Mechanism study of Cu-Zn alloys electrodeposition in deep eutectic solvents

Abstract

Copper and copper-zinc alloys were electrochemical prepared from Cu2O-ZnO mixed oxides in urea and 1-butyl-3-methylimidazolium chloride deep eutectic solvent at 383 K. The electrochemical reduction and nucleation mechanism of copper and copper-zinc alloys were investigated by cyclic voltammetry and chronoamperometry. Cyclic voltammetry showed that copper species [Cu2ClO·urea]− was reduced to copper at − 0.68 V (vs. Ag), while zinc species [ZnClO·urea]− was reduced to zinc and formed copper-zinc alloy at − 1.8 V (vs.
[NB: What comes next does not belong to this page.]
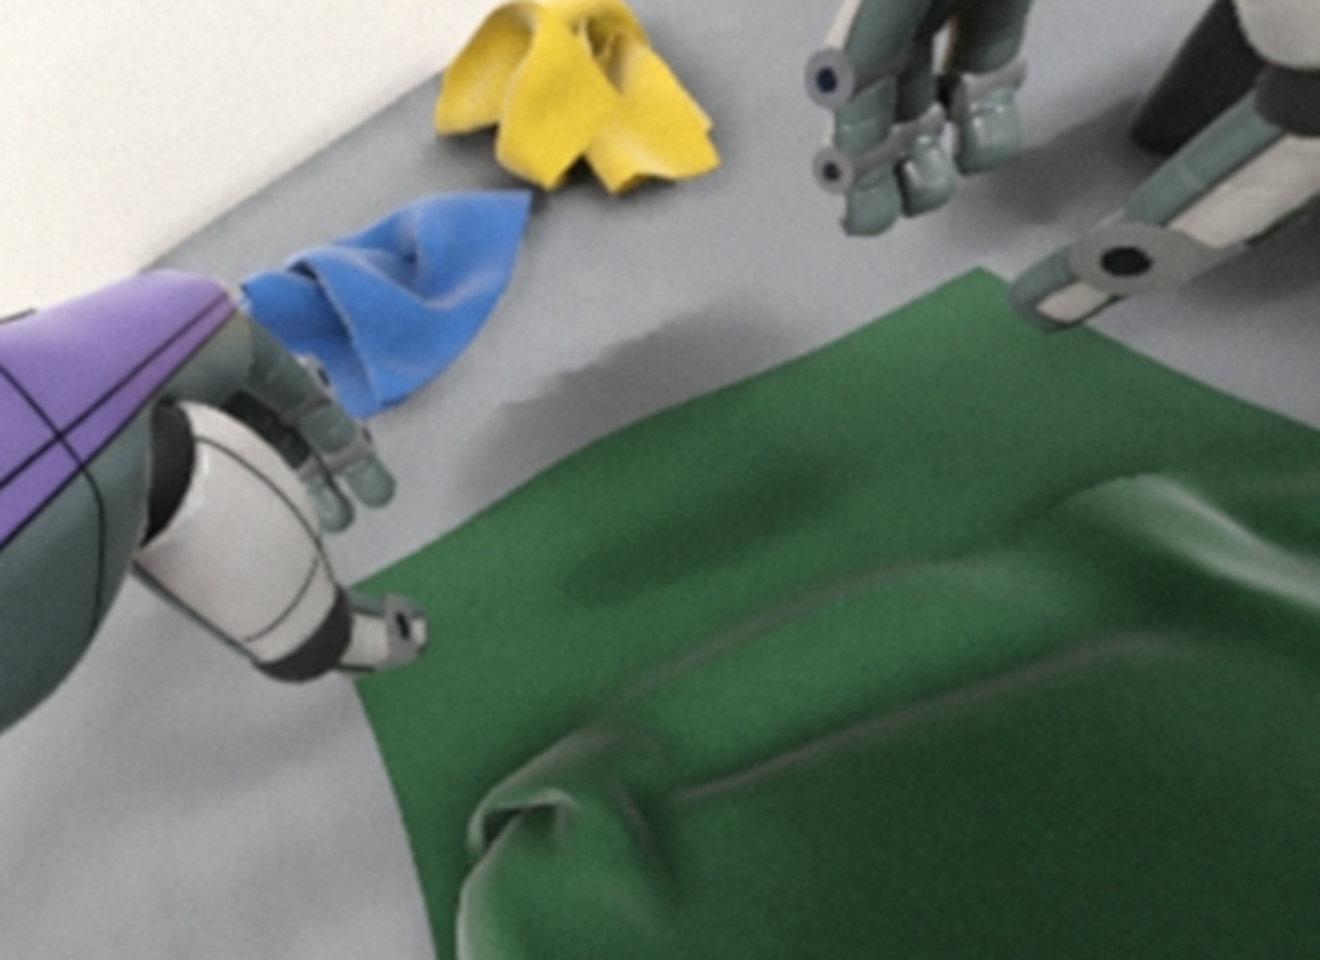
Ag). Chronoamperometry indicated that copper particles were electrodeposited by progressive nucleation with diffusion-controlled growth process in urea-BMIC-Cu2O solutions, and the average diffusion coefficient of copper complex ions was determined to be 2.79 × 10−8 cm2 s−1. On contrast, the electrodeposition of copper-zinc alloy proceeded via combination of 3D instantaneous and progressive nucleation. On the other hand, copper and copper-zinc alloys were electroplated on to a stainless steel substrate and characterized by X-ray diffraction, scanning electron microscopy, and energy dispersive spectroscopy.